Wow…I’ve had a few remarks here and there about adding my husband’s last name to my maiden, but not to an extreme degree where perfect strangers feel entitled enough to say something about it. Reading Francesca’s reasons for using a hyphen was like reading an entry out of my own journal, those are the same reasons I changed mine the way I did. Besides, my father passed away just 8 months before I got married, so it was of sentimental value to me. My husband had and still has absolutely no issue with it. All he asked was that somewhere, the name, Bell, should be placed in there. Sounds like a plan to me.
Ironically, the bio at the end of this article does not have hear hyphenated last name.
I think it is interesting that the author did not hyphenate her name on her blog postings.
Hyphenating my last name was kind of a truce between my husband and I. I was always one of those girls that said I was not changing my last name after marriage… in no way, form, or fashion. I was dead set on keeping my maiden name. My husband took great offense to this, so as a compromise, I hyphenated. My husband and I are fine with it, so who cares what others think!
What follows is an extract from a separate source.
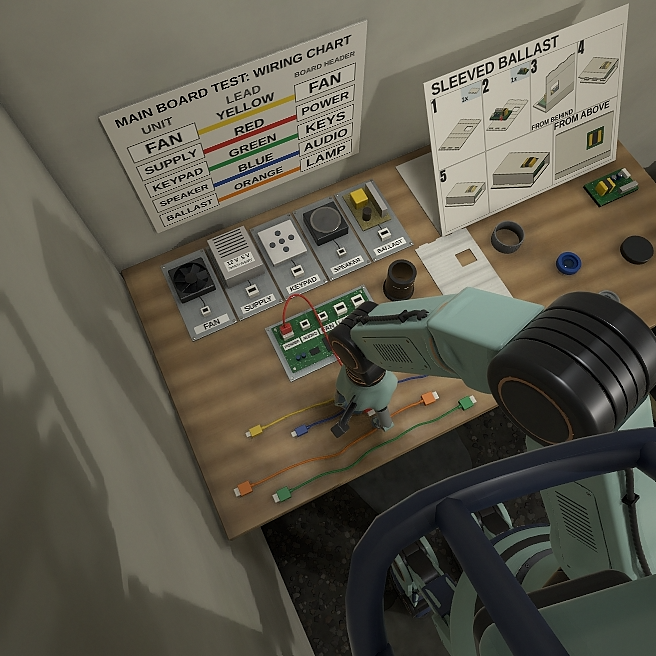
Interesting article. I’m not married but the women in my family who are either hyphenated their last names or kept their maiden names. The children all have their father’s last name.
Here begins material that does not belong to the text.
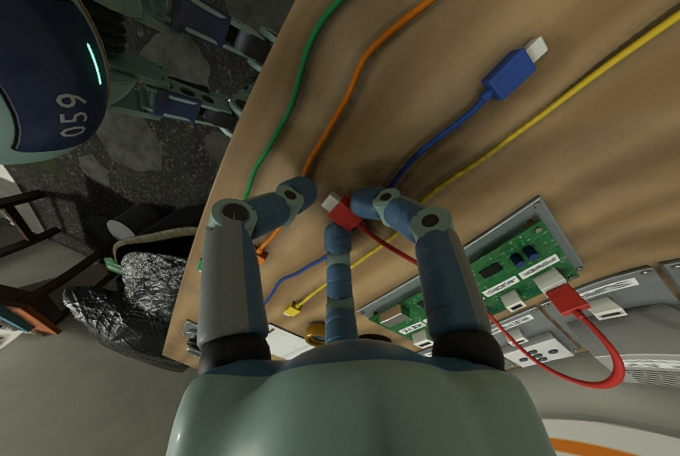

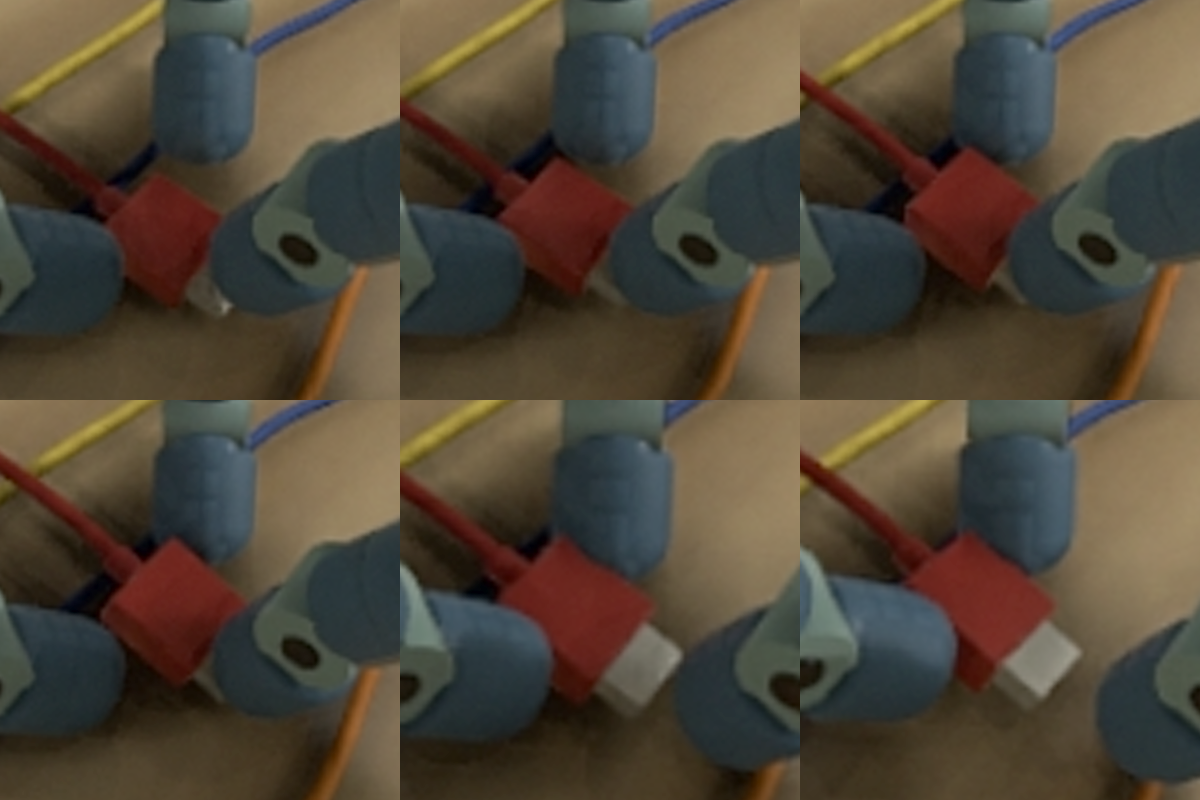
As someone mentioned above, many of our last names come from slave owners. In my view, last names denote ownership of some sort. By taking your husband’s last name, are you saying you’re “owned” by your husband? I don’t believe I have to or need to take on anyone’s name to honor him, our marriage or our family. To me it’s just a name.
I don’t see a problem with it. I’ve noticed the latest trend is for both the wife and husband to hyphenate their names the same way along with any children they may have. The only downside is actually saying some of these names when addressing them because some a very awkward to say.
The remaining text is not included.